John P. Kiernan, Senior Vice President and Chief Financial Officer at Veeco Instruments Inc. (NASDAQ:VECO), recently sold 2,500 shares of the company's common stock. The sale, which took place on December 10, 2024, was executed at a price of $28.80 per share, amounting to a total transaction value of $72,000. According to InvestingPro data, Veeco maintains strong financial health with liquid assets exceeding short-term obligations by 3.5x and operates with moderate debt levels.
Following this transaction, Kiernan holds 77,642 shares indirectly through a family trust and 4,667 shares directly. This stock sale is part of his ongoing financial activities as a senior executive at the company, which specializes in special industry machinery.
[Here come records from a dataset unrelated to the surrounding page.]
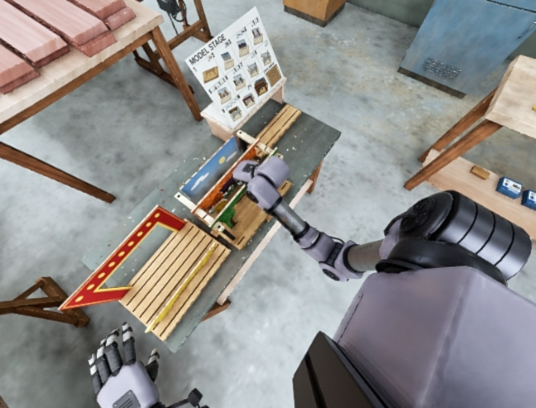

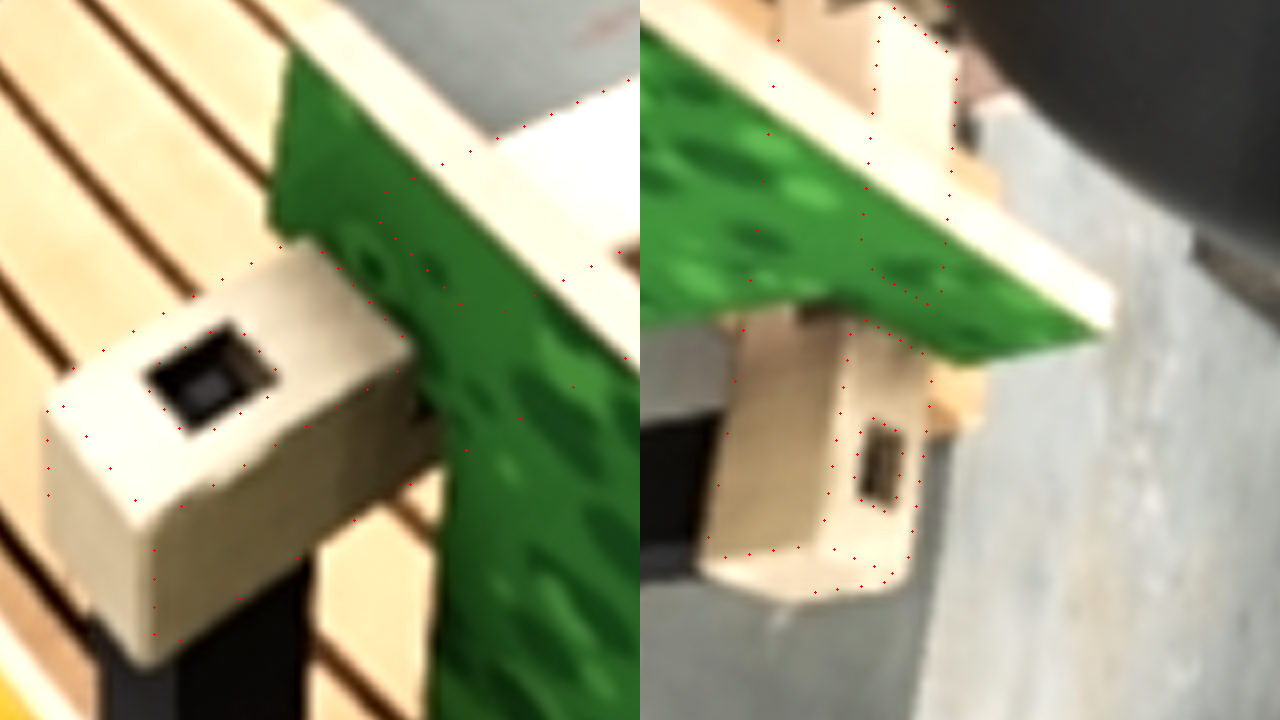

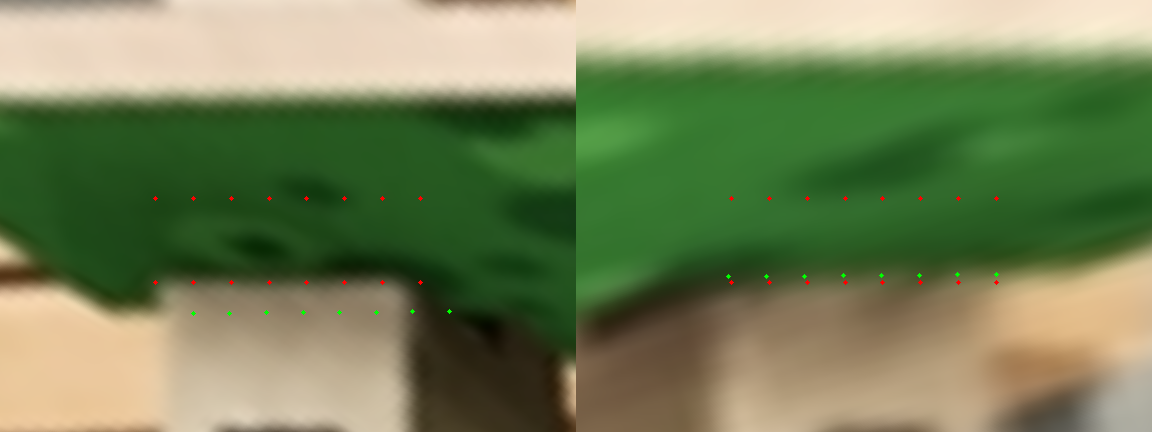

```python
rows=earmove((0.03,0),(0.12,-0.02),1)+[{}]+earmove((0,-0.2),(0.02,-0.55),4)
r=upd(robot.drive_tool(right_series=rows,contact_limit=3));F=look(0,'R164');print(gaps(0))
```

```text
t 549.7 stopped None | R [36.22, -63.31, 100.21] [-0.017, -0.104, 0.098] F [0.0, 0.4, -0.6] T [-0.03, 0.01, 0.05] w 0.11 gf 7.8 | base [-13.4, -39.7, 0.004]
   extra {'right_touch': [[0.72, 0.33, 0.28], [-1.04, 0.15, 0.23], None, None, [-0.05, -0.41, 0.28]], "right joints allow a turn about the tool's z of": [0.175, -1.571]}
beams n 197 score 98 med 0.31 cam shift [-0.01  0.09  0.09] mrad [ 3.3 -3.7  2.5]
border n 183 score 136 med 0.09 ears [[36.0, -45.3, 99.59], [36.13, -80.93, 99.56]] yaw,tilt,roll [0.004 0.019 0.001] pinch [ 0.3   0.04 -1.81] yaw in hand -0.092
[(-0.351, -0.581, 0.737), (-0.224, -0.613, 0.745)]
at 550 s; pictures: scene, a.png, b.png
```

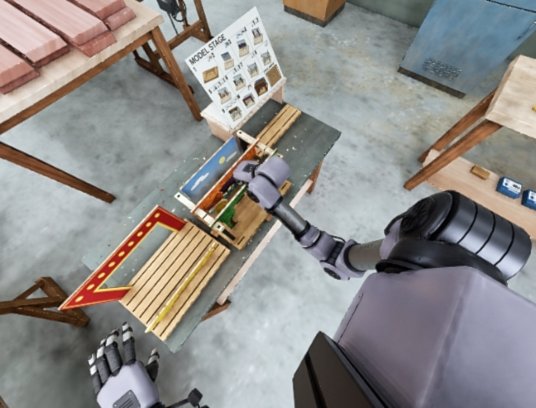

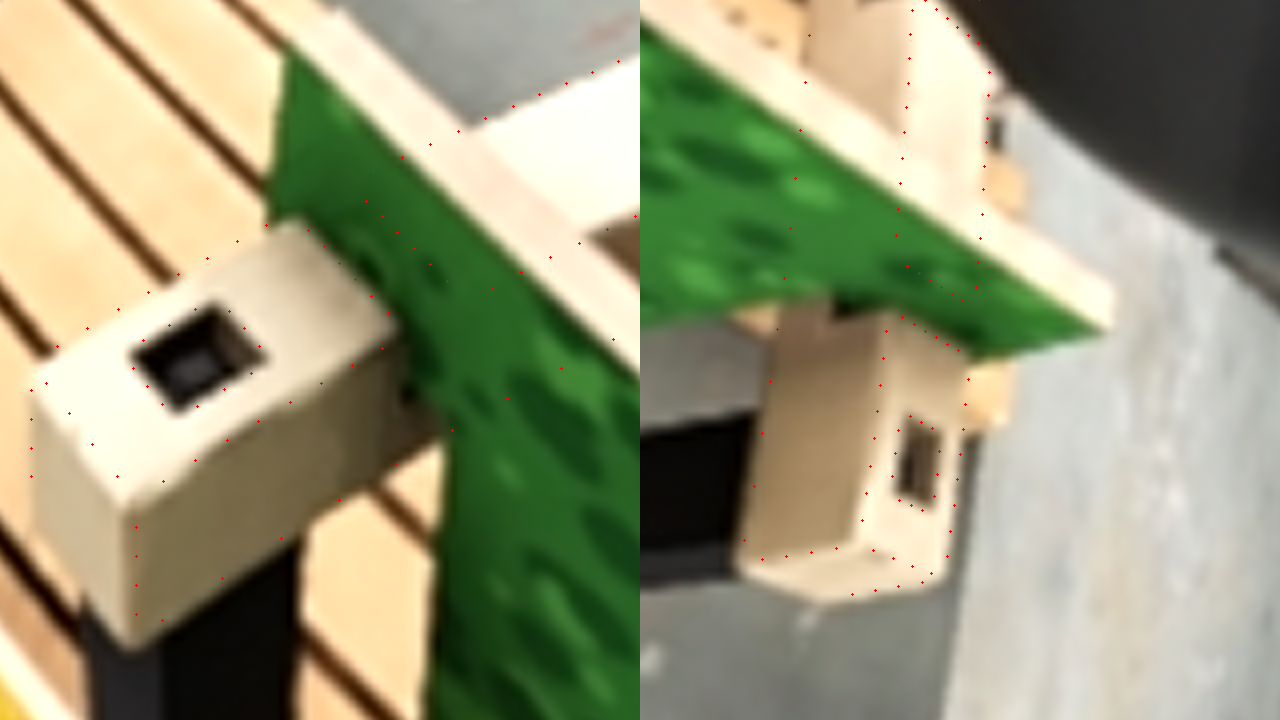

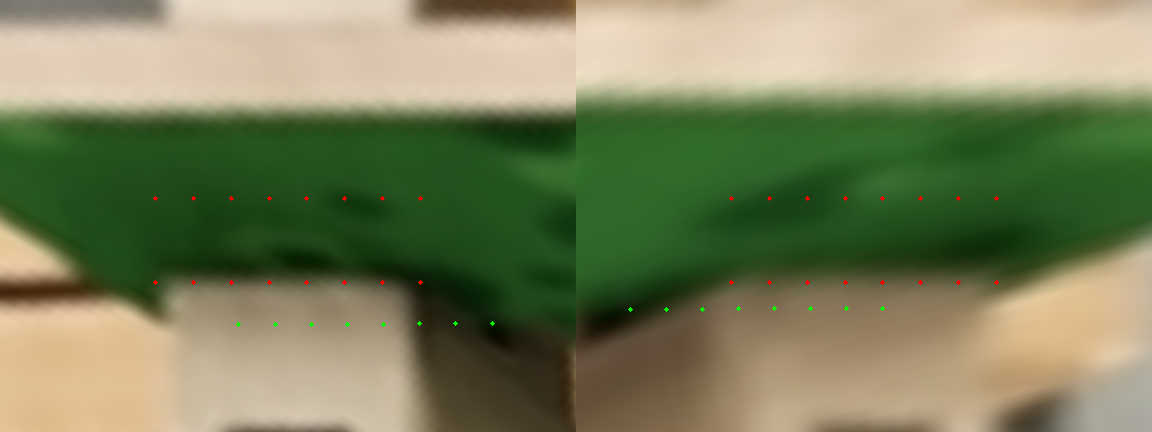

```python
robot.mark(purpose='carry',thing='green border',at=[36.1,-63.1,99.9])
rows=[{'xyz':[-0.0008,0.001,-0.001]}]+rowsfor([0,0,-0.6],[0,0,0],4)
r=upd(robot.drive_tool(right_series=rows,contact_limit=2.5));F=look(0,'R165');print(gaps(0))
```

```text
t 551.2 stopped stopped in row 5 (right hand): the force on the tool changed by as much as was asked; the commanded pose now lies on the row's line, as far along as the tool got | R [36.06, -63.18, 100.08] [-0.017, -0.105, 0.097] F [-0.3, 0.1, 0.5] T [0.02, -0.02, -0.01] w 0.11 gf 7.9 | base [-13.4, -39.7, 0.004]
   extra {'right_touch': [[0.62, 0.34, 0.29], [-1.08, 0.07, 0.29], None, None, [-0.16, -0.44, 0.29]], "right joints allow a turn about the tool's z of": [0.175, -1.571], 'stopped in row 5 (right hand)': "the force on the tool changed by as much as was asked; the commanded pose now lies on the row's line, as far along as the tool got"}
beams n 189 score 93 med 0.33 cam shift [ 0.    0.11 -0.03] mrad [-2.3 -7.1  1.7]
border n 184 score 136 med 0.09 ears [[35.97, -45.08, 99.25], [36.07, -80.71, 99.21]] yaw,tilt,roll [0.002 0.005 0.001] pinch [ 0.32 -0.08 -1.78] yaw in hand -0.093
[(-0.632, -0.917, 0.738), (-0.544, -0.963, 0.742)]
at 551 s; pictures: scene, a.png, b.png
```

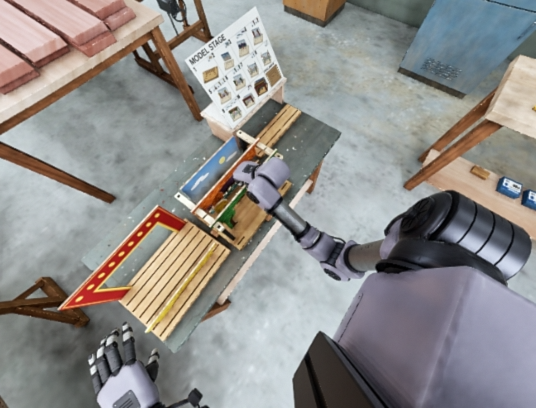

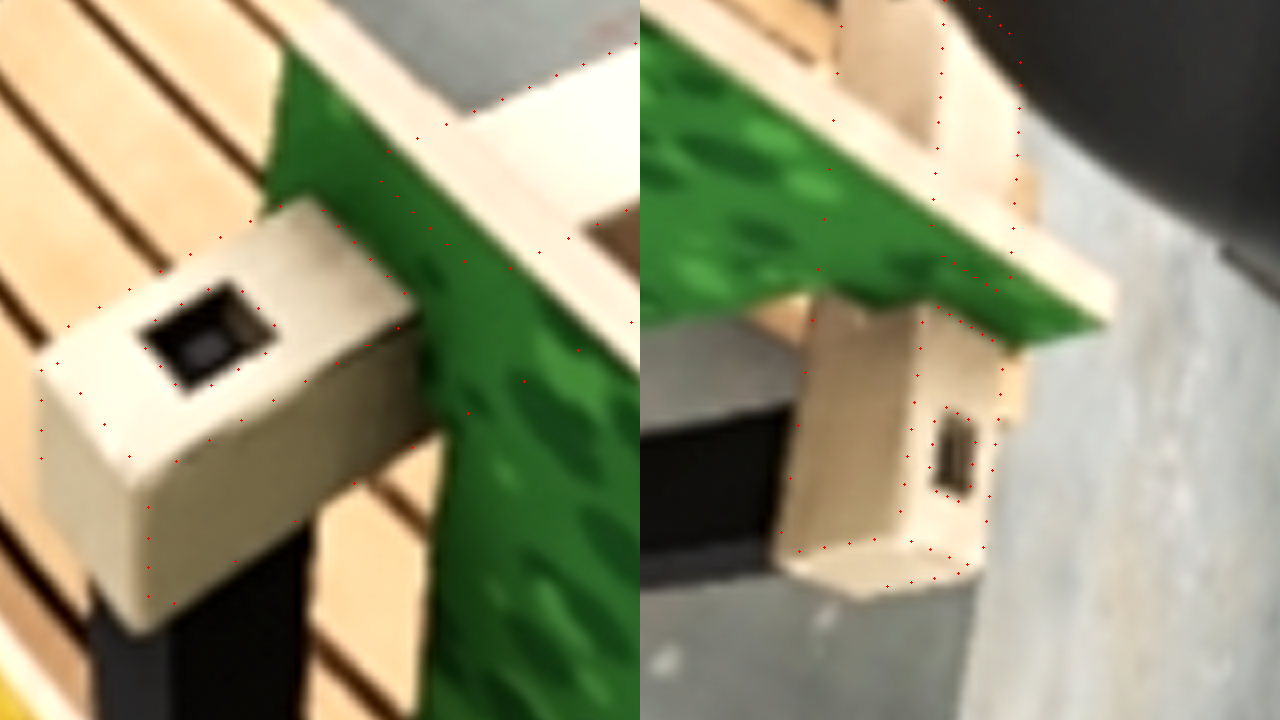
The stock has experienced a significant decline of about 34% over the past six months, though InvestingPro analysis suggests the company is currently undervalued. For deeper insights, investors can access comprehensive analysis and 8 additional ProTips through the detailed Pro Research Report available on InvestingPro.
In other recent news, Veeco Instruments reported robust Q3 2024 earnings with revenues of $185 million and non-GAAP earnings per share (EPS) of $0.46. The company's semiconductor segment saw a significant increase, mainly due to substantial orders from a leading foundry. Veeco anticipates steady growth in the semiconductor sector, despite some market challenges. The company has narrowed its 2024 revenue guidance to $700 million to $720 million and anticipates diluted non-GAAP EPS between $1.68 and $1.78.
Veeco Instruments has also announced that it expects minimal impact from new U.S. export regulations on its business in China. The company conducted a preliminary review of these new regulations and does not foresee a material impact on its operations. However, Needham has adjusted its price target for Veeco Instruments to $35, maintaining a Buy rating. This adjustment reflects the firm's revised revenue estimates for Veeco in 2025, forecasting a 6% revenue decline, mainly due to anticipated downturns in the Data Storage sector. These are recent developments in the company's financial trajectory.